In “The Questing Beast,” Dr. Smith (Jonathan Harris), Will Robinson (Bill Mumy) and the Robot -- while repairing an atomic regulator -- encounter an elderly knight in armor, Sagramonte (Hans Conried).
This knight hails from Altair and has been pursuing a deadly dragon, Gundemar (June Foray) for forty years. Now, his long quest is coming to an end.
Will becomes Sagramonte’s squire, and learns that the dragon is a nice, well-spoken, intelligent being, and one who wishes for Sagramonte to continue hunting her across the universe.
Here’s my recipe for producing a Lost in Space episode of the second season:
First, take a trip to the studio wardrobe department.

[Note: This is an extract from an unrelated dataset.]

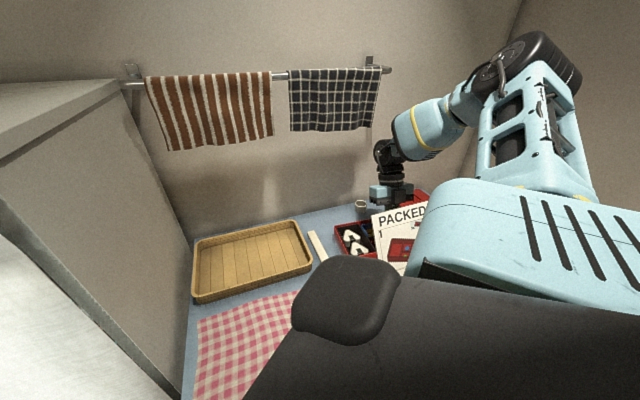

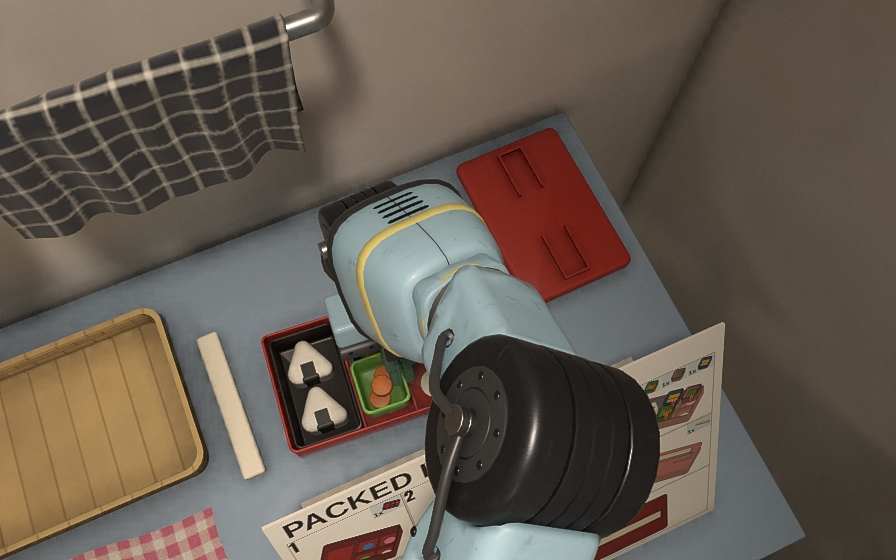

Second, pick out some stock costume from an old series or film, the more colorful the better (like a pirate, knight, or sultan outfit).
Third: write an entire episode about a character in that costume visiting the Robinsons on the edge of space.
Most importantly, make no mention of how odd it is that this personality from Earth’s history should be operating on a distant planet, in a future era.
Rinse and repeat.
So far on Lost in Space, we have had alien department store managers, alien cowboys, alien thieves, alien pirates, alien soldiers, alien prospectors and the like. This week, in “The Questing Beast,” we get a knight in armor, one who has been using “enchantments” to hunt a dragon from planet to planet. The dragon ends up liking being hunted, and helps the knight continue his quest…to kill her.
For my money, “The Questing Beast” is the worst Lost in Space (1965-1967) episode yet. The dragon costume is absolutely pathetic, the knight himself is doddering and unsympathetic, and -- in keeping with the series at this juncture -- there is absolutely no rhyme or reason for the existence of these characters in any universe that makes the remotest bit of sense.
And how, exactly, does Sagramonte joust without a steed?
Game of Thronesthis ain’t.
My friend Steve, a regular reader here on the blog, last week observed that by this point in the series’ history, the program was widely considered by the producers and network a children’s program, not a legitimate sci-fi affair. That background detail explanation helps one understand why an episode like “The Questing Beast” exists.
It doesn’t need to make sense, because it’s for the kids.
Unfortunately, the networks and producers made a terrible mistake, and a terrible argument. The assumption that children don’t know a good story when they see it -- or one that makes sense -- is terribly condescending.
The makers of the series should be doubly ashamed, not just for producing nonsense like this during the Space Age -- the most exciting age in human history -- but for foisting incoherent, nonsense stories on kids.
A series that can create an episode like “My Friend, Mr. Nobody,” “The Magic Mirror,” “The Sky is Falling” or even “The Wreck of the Robot” is clearly capable of doing so much better than this; and of doing right by curious, imaginative children.
Is there a deeper message here? That it is important to have a quest, no matter its nature? Yes, absolutely. Having a purpose is an important thing for people. “The Questing Beast” attempts to get across that notion.
As Smith notes “It’s not the quarry that makes the hunt, nor the goal the game.” I like the line, but it sounds completely incongruous coming from Smith, especially because Smith had earlier termed the quest for “the unobtainable” pure nonsense.
For me, the line -- poorly placed -- is but a list-minute attempt to paint meaning on another wardrobe raiding exercise.